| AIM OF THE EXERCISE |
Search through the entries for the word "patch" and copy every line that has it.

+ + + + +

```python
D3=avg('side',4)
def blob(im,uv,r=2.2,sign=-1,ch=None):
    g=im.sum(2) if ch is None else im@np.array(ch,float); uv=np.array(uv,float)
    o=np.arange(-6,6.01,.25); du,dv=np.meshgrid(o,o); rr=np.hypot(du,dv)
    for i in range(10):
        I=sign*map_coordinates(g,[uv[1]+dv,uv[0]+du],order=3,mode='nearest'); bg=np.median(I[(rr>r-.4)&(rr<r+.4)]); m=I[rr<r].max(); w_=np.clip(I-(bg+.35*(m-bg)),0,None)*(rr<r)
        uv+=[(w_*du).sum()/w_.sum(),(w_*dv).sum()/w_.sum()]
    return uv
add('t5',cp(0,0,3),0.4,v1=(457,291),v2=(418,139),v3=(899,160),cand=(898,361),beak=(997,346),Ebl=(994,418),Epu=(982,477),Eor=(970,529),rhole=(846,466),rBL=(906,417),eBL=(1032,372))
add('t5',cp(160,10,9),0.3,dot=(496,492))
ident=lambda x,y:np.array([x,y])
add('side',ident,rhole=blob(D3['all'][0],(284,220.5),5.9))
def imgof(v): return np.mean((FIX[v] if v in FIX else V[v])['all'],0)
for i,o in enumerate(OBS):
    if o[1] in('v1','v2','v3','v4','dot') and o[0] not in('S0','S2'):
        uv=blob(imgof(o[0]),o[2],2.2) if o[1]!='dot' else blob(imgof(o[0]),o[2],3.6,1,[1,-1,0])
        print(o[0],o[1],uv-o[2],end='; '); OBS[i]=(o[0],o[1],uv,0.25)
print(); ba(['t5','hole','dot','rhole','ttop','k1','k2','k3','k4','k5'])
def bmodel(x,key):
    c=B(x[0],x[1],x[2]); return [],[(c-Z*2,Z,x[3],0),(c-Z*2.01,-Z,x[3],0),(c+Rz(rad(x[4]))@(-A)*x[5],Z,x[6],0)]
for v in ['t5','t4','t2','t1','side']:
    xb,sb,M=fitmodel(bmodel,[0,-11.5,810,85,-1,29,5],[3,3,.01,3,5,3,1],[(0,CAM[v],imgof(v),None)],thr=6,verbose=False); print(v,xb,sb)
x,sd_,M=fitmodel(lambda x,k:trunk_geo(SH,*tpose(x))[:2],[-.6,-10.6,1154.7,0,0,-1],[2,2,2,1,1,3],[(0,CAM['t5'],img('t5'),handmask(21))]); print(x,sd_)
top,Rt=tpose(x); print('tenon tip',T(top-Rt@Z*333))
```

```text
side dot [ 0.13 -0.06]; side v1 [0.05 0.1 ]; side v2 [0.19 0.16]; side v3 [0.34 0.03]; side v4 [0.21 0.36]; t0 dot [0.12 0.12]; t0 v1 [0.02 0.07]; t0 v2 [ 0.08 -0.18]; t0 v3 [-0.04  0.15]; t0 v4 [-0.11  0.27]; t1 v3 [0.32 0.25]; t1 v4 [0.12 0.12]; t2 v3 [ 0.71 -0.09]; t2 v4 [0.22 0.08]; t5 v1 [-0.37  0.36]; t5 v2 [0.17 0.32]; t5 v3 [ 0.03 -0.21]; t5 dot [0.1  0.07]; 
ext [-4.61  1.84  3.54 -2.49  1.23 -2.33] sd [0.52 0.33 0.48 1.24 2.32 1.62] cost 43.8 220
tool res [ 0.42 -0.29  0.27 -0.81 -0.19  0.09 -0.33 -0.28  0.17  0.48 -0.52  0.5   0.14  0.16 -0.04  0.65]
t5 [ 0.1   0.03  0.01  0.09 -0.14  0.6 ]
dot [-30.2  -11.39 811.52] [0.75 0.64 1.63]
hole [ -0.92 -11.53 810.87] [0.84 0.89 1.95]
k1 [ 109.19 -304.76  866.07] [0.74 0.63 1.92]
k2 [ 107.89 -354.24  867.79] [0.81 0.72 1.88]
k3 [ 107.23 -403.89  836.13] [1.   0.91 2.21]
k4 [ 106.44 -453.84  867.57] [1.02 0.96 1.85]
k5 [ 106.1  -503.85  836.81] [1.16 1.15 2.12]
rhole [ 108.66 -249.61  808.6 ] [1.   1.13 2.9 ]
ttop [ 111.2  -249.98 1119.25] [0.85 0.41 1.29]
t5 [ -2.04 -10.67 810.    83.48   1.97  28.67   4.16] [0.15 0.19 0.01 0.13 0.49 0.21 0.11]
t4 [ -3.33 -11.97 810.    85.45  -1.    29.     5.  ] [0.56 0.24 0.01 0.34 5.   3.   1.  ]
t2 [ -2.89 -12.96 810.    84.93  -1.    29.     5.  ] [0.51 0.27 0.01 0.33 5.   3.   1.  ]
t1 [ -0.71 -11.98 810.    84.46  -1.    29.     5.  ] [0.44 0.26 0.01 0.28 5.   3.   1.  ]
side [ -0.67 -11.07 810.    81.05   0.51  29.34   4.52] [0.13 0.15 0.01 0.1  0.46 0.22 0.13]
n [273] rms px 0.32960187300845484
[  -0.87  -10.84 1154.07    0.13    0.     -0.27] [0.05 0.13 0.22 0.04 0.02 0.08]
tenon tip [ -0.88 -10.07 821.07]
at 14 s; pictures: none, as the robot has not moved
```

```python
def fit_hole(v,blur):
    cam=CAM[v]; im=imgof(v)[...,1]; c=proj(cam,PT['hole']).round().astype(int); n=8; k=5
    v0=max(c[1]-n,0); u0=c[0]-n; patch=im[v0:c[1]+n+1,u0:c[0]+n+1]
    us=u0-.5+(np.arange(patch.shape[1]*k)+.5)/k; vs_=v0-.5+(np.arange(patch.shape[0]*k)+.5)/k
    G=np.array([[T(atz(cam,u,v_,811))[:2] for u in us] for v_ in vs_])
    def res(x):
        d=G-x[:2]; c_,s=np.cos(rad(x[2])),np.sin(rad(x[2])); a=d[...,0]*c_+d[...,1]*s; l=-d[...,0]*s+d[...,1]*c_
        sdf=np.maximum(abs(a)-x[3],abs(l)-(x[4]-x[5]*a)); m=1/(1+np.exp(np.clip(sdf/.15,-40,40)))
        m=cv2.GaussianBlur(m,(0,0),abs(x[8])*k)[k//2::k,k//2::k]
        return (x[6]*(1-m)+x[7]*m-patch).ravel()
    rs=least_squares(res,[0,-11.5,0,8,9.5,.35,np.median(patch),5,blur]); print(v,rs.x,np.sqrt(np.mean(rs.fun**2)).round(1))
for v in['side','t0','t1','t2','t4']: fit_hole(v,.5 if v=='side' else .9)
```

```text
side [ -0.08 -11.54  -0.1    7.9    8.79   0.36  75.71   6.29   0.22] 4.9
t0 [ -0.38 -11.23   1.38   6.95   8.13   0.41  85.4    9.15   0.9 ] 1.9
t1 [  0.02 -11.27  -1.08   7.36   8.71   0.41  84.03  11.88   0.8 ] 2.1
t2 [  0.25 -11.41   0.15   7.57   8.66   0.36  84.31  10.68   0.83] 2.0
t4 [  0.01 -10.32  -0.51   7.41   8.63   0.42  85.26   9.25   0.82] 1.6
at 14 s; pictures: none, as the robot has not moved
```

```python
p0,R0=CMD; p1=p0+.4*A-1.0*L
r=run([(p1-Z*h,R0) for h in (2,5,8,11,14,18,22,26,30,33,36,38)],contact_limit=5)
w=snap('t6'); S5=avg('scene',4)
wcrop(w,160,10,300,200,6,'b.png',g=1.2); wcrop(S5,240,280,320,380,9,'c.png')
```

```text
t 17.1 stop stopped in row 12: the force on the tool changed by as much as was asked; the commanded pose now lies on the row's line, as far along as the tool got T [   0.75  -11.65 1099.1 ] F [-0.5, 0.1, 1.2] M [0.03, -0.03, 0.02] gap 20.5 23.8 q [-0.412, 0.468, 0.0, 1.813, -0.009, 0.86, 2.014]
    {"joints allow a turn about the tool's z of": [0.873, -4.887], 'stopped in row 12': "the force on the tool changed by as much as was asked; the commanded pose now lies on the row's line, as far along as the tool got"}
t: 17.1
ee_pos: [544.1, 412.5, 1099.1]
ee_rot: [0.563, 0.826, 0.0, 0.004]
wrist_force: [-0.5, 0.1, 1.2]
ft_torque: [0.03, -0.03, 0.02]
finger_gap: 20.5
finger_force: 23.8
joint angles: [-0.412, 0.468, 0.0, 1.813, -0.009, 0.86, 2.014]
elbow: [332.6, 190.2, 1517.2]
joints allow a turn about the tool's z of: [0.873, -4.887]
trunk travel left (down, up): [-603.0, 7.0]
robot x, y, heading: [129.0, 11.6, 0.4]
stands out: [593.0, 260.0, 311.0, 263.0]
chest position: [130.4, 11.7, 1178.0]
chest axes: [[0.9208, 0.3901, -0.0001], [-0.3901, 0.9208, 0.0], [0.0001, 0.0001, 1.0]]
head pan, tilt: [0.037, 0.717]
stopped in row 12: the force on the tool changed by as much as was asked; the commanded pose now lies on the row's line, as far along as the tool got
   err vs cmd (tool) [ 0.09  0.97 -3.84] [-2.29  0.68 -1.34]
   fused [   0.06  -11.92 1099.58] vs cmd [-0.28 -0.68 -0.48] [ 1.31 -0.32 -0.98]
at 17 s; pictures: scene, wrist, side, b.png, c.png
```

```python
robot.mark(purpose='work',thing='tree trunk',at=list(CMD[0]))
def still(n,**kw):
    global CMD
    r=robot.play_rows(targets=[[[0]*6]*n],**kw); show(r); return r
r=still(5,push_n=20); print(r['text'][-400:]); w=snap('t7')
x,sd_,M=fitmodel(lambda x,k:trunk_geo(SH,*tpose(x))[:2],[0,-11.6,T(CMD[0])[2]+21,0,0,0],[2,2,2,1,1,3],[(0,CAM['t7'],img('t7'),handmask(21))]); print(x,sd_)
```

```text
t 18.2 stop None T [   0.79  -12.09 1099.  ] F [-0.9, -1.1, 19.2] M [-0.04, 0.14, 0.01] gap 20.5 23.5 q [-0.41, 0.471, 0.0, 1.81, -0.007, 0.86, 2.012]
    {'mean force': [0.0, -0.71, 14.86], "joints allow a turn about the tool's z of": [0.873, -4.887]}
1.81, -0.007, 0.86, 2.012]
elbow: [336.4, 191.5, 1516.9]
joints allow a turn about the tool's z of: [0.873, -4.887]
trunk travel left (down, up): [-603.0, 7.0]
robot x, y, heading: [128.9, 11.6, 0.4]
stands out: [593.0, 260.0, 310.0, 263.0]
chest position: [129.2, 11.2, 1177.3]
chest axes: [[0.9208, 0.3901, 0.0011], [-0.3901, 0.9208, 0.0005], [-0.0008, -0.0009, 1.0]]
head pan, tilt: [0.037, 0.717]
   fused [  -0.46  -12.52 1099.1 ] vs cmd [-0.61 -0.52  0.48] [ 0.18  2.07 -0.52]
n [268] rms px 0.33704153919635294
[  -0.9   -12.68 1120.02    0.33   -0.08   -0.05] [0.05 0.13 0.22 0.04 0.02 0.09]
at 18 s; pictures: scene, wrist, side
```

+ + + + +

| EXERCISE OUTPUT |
    v0=max(c[1]-n,0); u0=c[0]-n; patch=im[v0:c[1]+n+1,u0:c[0]+n+1]
    us=u0-.5+(np.arange(patch.shape[1]*k)+.5)/k; vs_=v0-.5+(np.arange(patch.shape[0]*k)+.5)/k
        return (x[6]*(1-m)+x[7]*m-patch).ravel()
    rs=least_squares(res,[0,-11.5,0,8,9.5,.35,np.median(patch),5,blur]); print(v,rs.x,np.sqrt(np.mean(rs.fun**2)).round(1))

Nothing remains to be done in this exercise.